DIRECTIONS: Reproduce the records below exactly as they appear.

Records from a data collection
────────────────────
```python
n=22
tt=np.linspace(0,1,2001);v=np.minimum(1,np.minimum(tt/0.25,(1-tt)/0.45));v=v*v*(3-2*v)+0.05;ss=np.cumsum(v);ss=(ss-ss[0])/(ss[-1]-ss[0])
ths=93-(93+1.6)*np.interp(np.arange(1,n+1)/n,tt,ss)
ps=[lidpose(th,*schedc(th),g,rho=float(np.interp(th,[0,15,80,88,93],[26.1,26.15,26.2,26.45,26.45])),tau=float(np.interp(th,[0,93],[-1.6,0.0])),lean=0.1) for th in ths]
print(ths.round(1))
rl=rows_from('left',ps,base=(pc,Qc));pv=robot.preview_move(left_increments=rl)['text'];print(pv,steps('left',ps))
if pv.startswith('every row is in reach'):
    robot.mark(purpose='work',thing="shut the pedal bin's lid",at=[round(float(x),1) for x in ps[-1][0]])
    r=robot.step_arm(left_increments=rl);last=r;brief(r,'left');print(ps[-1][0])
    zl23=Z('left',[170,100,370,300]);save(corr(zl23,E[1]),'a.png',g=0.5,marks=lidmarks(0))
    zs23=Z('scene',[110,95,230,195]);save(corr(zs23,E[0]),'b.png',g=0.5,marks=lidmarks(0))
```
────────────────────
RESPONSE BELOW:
```python
n=22
tt=np.linspace(0,1,2001);v=np.minimum(1,np.minimum(tt/0.25,(1-tt)/0.45));v=v*v*(3-2*v)+0.05;ss=np.cumsum(v);ss=(ss-ss[0])/(ss[-1]-ss[0])
ths=93-(93+1.6)*np.interp(np.arange(1,n+1)/n,tt,ss)
ps=[lidpose(th,*schedc(th),g,rho=float(np.interp(th,[0,15,80,88,93],[26.1,26.15,26.2,26.45,26.45])),tau=float(np.interp(th,[0,93],[-1.6,0.0])),lean=0.1) for th in ths]
print(ths.round(1))
rl=rows_from('left',ps,base=(pc,Qc));pv=robot.preview_move(left_increments=rl)['text'];print(pv,steps('left',ps))
if pv.startswith('every row is in reach'):
    robot.mark(purpose='work',thing="shut the pedal bin's lid",at=[round(float(x),1) for x in ps[-1][0]])
    r=robot.step_arm(left_increments=rl);last=r;brief(r,'left');print(ps[-1][0])
    zl23=Z('left',[170,100,370,300]);save(corr(zl23,E[1]),'a.png',g=0.5,marks=lidmarks(0))
    zs23=Z('scene',[110,95,230,195]);save(corr(zs23,E[0]),'b.png',g=0.5,marks=lidmarks(0))
```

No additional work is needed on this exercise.